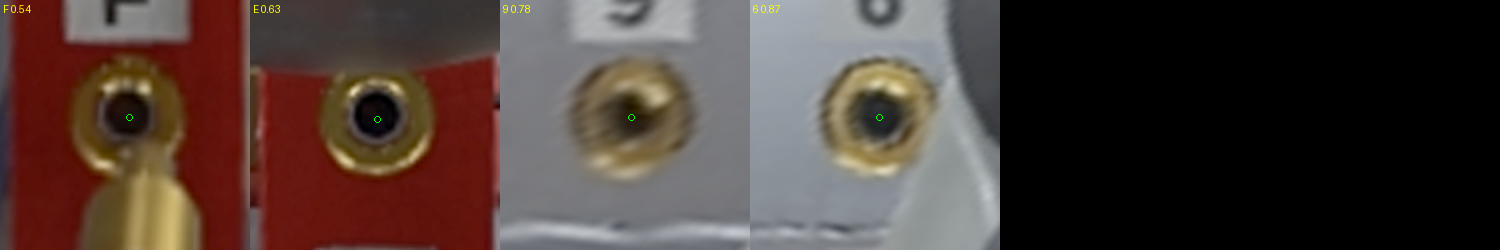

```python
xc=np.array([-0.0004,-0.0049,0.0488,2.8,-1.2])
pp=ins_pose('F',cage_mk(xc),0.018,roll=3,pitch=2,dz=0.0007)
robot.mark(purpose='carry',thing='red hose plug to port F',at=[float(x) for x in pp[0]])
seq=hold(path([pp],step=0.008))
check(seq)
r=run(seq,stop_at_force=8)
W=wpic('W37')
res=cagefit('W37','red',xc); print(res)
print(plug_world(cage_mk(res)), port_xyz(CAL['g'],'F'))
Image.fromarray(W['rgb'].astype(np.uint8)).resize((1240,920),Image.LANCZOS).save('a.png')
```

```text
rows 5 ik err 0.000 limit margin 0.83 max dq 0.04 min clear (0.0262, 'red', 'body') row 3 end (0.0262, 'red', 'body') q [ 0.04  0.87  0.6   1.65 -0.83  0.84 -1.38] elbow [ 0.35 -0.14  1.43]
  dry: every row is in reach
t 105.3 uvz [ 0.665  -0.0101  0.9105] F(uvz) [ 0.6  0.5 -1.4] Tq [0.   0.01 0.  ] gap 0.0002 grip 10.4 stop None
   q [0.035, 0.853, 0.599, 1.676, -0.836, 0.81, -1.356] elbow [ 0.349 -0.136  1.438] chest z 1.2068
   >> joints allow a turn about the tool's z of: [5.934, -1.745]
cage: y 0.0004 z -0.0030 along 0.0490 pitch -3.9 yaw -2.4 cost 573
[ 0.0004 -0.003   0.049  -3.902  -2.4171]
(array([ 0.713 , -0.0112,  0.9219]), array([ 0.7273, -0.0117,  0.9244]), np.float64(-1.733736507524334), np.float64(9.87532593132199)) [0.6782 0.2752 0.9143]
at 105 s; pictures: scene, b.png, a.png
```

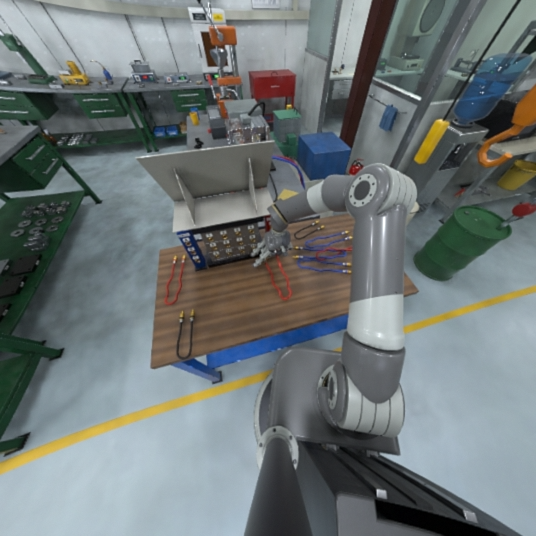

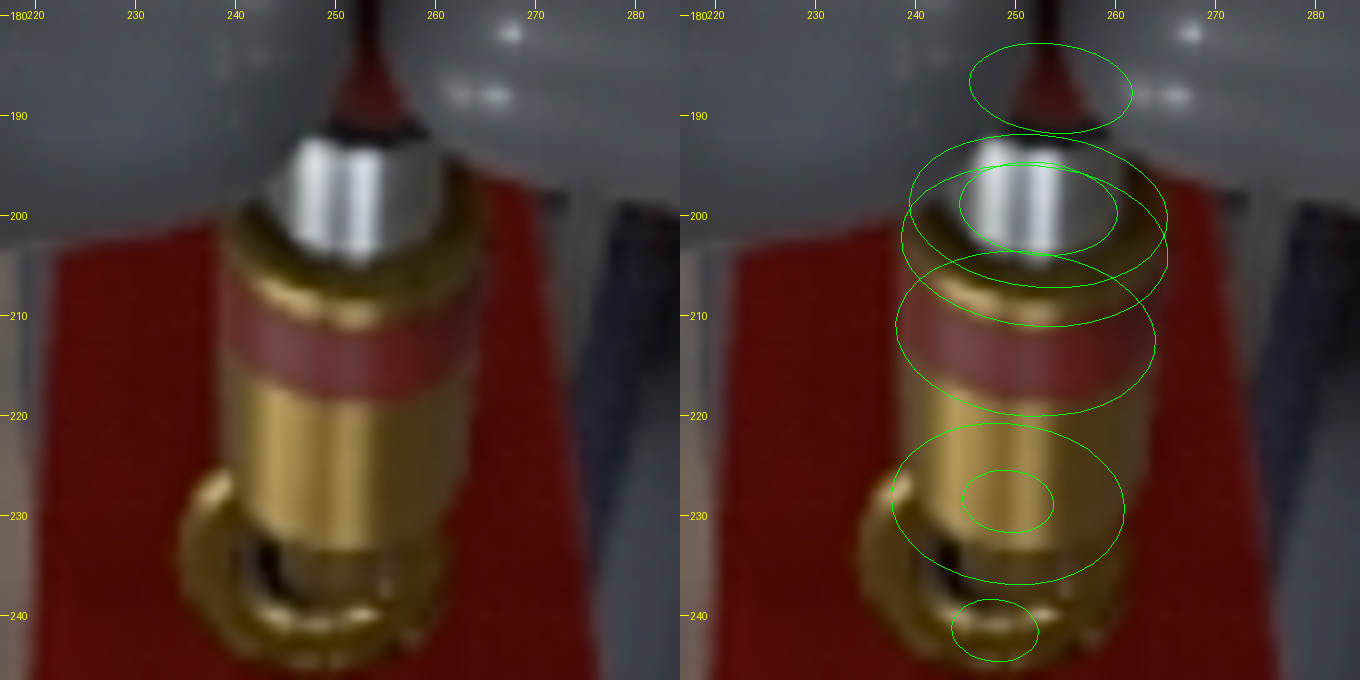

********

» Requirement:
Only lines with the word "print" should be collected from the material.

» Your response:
res=cagefit('W37','red',xc); print(res)
print(plug_world(cage_mk(res)), port_xyz(CAL['g'],'F'))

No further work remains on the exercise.